Untuk diketahui di Undang-Undang Perkawinan Pasal 7 ayat (1) disebutkan perkawinan hanya diizinkan bila pihak laki-laki sudah mencapai usia 19 tahun dan pihak perempuan sudah mencapai usia 16 tahun. Adapun ayat (2) dan ayat (3) yang mengatur tentang pemberian dispensasi pengadilan terhadap perkawinan di bawah usia tersebut, tidak ada perubahan.

"Untuk pemberian dispensasi, Mahkamah Agung sudah menyatakan akan menerbitkan peraturan agar dispensasi tidak mudah diberikan," jelas Yohana.

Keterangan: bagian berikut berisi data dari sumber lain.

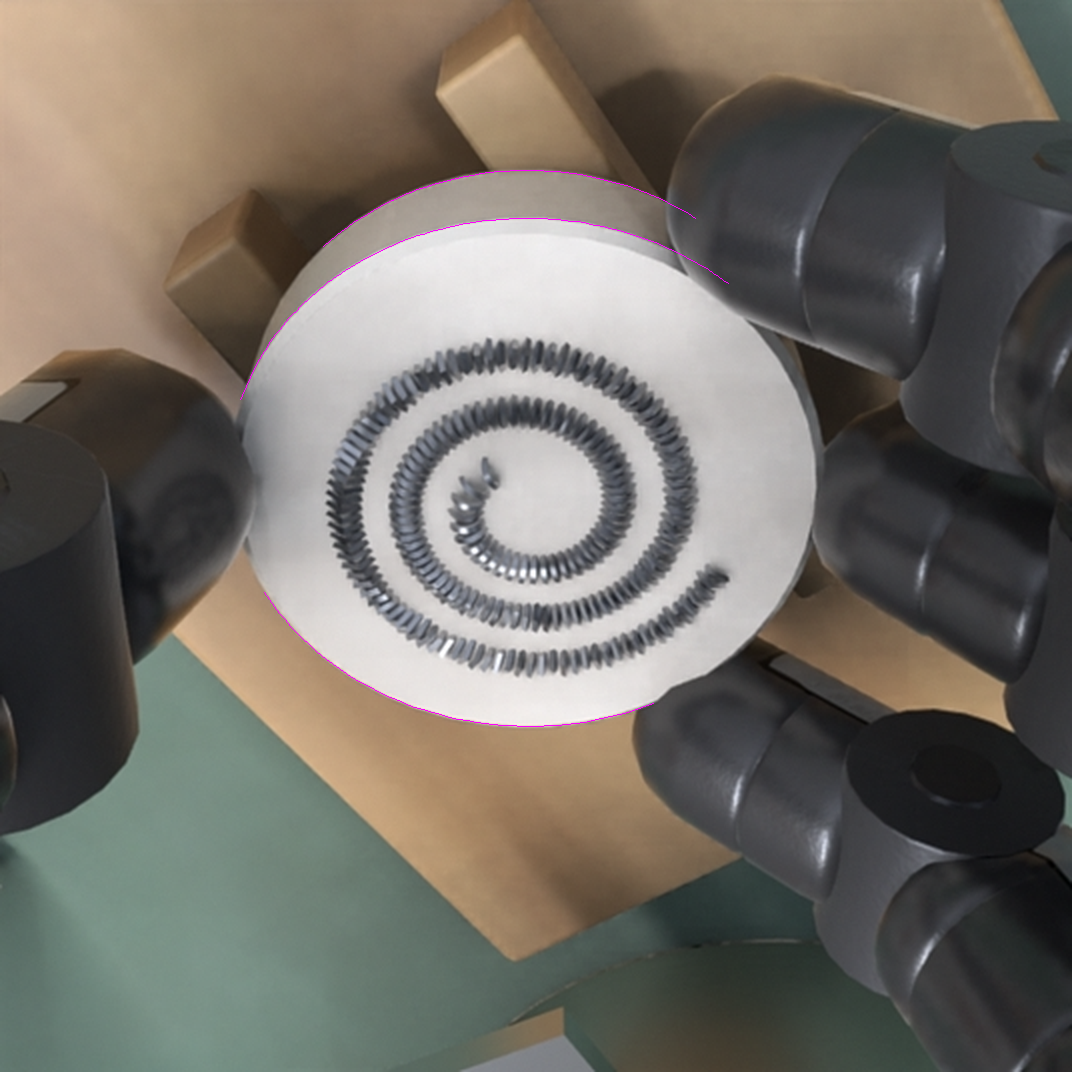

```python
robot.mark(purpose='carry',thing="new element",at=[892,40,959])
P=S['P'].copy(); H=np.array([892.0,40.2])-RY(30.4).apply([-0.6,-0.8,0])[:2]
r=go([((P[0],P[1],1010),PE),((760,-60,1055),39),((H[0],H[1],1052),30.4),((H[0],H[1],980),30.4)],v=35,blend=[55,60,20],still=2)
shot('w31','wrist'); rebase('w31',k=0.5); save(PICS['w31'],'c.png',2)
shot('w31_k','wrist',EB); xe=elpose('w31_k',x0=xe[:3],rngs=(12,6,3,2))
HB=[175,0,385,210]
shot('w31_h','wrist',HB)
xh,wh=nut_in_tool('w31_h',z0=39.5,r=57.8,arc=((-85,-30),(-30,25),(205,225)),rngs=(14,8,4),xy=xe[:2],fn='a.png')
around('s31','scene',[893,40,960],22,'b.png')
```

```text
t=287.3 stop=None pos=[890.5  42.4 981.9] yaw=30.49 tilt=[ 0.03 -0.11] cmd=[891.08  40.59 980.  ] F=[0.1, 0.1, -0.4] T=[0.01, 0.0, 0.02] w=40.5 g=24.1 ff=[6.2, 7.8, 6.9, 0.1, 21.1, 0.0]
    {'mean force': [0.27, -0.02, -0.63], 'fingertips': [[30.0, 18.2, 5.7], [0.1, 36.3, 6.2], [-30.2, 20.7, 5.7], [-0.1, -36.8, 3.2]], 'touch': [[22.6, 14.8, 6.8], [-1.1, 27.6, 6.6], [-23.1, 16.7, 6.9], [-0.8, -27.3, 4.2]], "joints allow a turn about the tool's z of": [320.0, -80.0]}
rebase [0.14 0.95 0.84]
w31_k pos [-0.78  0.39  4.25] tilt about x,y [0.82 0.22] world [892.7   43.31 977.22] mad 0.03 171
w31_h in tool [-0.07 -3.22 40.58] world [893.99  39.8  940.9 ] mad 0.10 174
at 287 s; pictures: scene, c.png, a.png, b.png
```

Dalam pembahasan perubahan UU Perkawinan tersebut, sebelumnya Presiden Joko Widodo menerbitkan Surat Presiden pada Jumat (6/9) untuk menugaskan empat menteri yakni Menteri PPPA, Menteri Agama, Menteri Kesehatan, serta Menteri Hukum dan Hak Asasi Manusia. Menurut Yohana dalam perspektif pemerintah, negara harus menjamin hak anak atas kelangsungan hidup, tumbuh, dan berkembang serta terlindung dari kekerasan dan diskriminasi, termasuk terlindung dari praktik perkawinan anak. "Perkawinan anak merupakan pelanggaran hak anak sedangkan hak anak merupakan bagian dari hak asasi manusia," tuturnya.

Dengan mengutip data Badan Pusat Statistik pada 2017, satu dari empat anak perempuan menikah pada usia anak dan setiap tahun sekitar 340 ribu anak perempuan menikah di usia anak.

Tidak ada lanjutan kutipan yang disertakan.